Rhône « Des projets ambitieux pour produire une agriculture nourricière »

La métropole de Lyon ne compte aujourd’hui que 8 % de surface bio. Des start-up comme Alancienne favorise les circuits-courts dans une démarche de réduction du gaspillage alimentaire.  Photo Progrès /DR
La métropole de Lyon ne compte aujourd’hui que 8 % de surface bio. Des start-up comme Alancienne favorise les circuits-courts dans une démarche de réduction du gaspillage alimentaire. Photo Progrès /DR

Portées par les annonces de la Métropole écologiste qui souhaite investir 10 millions d’euros pour une agriculture bio et locale, des initiatives prenennt corps comme la start up Alancienne, qui souhaite dupliquer son modèle de ferme agroécologique dans la région lyonnaise.

Contribuer à l’autonomie alimentaire du territoire avec une agriculture locale, bio, durable, moins polluante : l ors de sa rentrée politique, Bruno Bernard a annoncé vouloir quadrupler le budget agricole et alimentaire de la Métropole et le porter à 10 millions d’euros en 2022 pour « augmenter son ancrage sur le territoire lyonnais », faisant le constat que 95 % des produits agricoles sont exportés.

« Les Lyonnais ne consomment que 4 % de la production locale »

Parmi les projets évoqués pour y arriver, la création d’incubateurs de paysans dans l’Est lyonnais et d’une ferme semencière développée par le Centre de ressources de botanique appliquée (CRBA) de Charly. Des projets ambitieux pour produire une agriculture nourricière devant aboutir au minimum à « 50 % de consommation locale ».

En projet, des incubateurs de payasans dans l’Est lyonnais

La start-up Alancienne, présente dans la région lyonnaise depuis deux ans, développe justement un service de livraison à domicile de produits ultra-frais, bio et locaux. Comme d’autres initiatives en faveur de l’agriculture écologique, ils souhaitent se faire connaître auprès de la Métropole : « Nous répondons, avec notre service, au problème que la Métropole essaie d’assumer en investissant davantage dans le monde paysan. La région possède un bassin de production en agroécologie très développé avec des produits locaux de belle qualité. Toutefois, les Lyonnais ne consomment 4 % de cette production, dont la majorité est destinée à d’autres régions de France ou à l’export », constate Paul Charlent, co-fondateur d’ Alancienne.

 Tous les produits proposés sur le site Alancienne proviennent directement d sites régionaux engagés en agroécologie. Photo Progrès /DR
Tous les produits proposés sur le site Alancienne proviennent directement d sites régionaux engagés en agroécologie. Photo Progrès /DR

En mettant en relation producteurs et citadins avec son site internet, l’entreprise travaille aujourd’hui en collaboration avec 40 producteurs de la région, chacun engagé dans l’agroécologie ou dans l’agriculture biologique, et compte 1 200 clients. « Le matin, les produits sont récoltés, le soir, on livre des fruits, légumes, lait viande, pain, œufs… Toujours en production ultra-locale ».

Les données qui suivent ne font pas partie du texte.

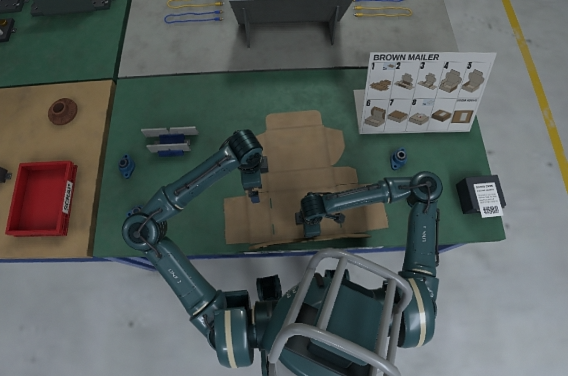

Le but étant, en pratiquant l’agroécologie, d’être le plus autonome possible en travaillant au maximum dans un écosytème naturel pour faire de la production de biomasse alimentaire. Une agriculture « sans déchets, sans pollution, sans « entrants » et avec des agriculteurs mieux rémunérés », certifie Paul Charlent, car 56 % des exploitations françaises dépendent de la PAC : sans ce versement, les agriculteurs mettent la clé sous la porte. Cette agriculture-là ne tourne pas rond. Il faut leur redonner de la souveraineté, qu’ils puissent se payer décemment… ».

« Les villes doivent retrouver leur indépendance agricole »

L’idée du chef d’entreprise étant de répliquer son concept dans la région lyonnaise au cours des deux prochaines années : « C’est le modèle que nous avons développé à Paris avec La Ferme de l’Envol , une ferme agroécologique inspirée de la permaculture… Les villes doivent retrouver leur indépendance agricole ».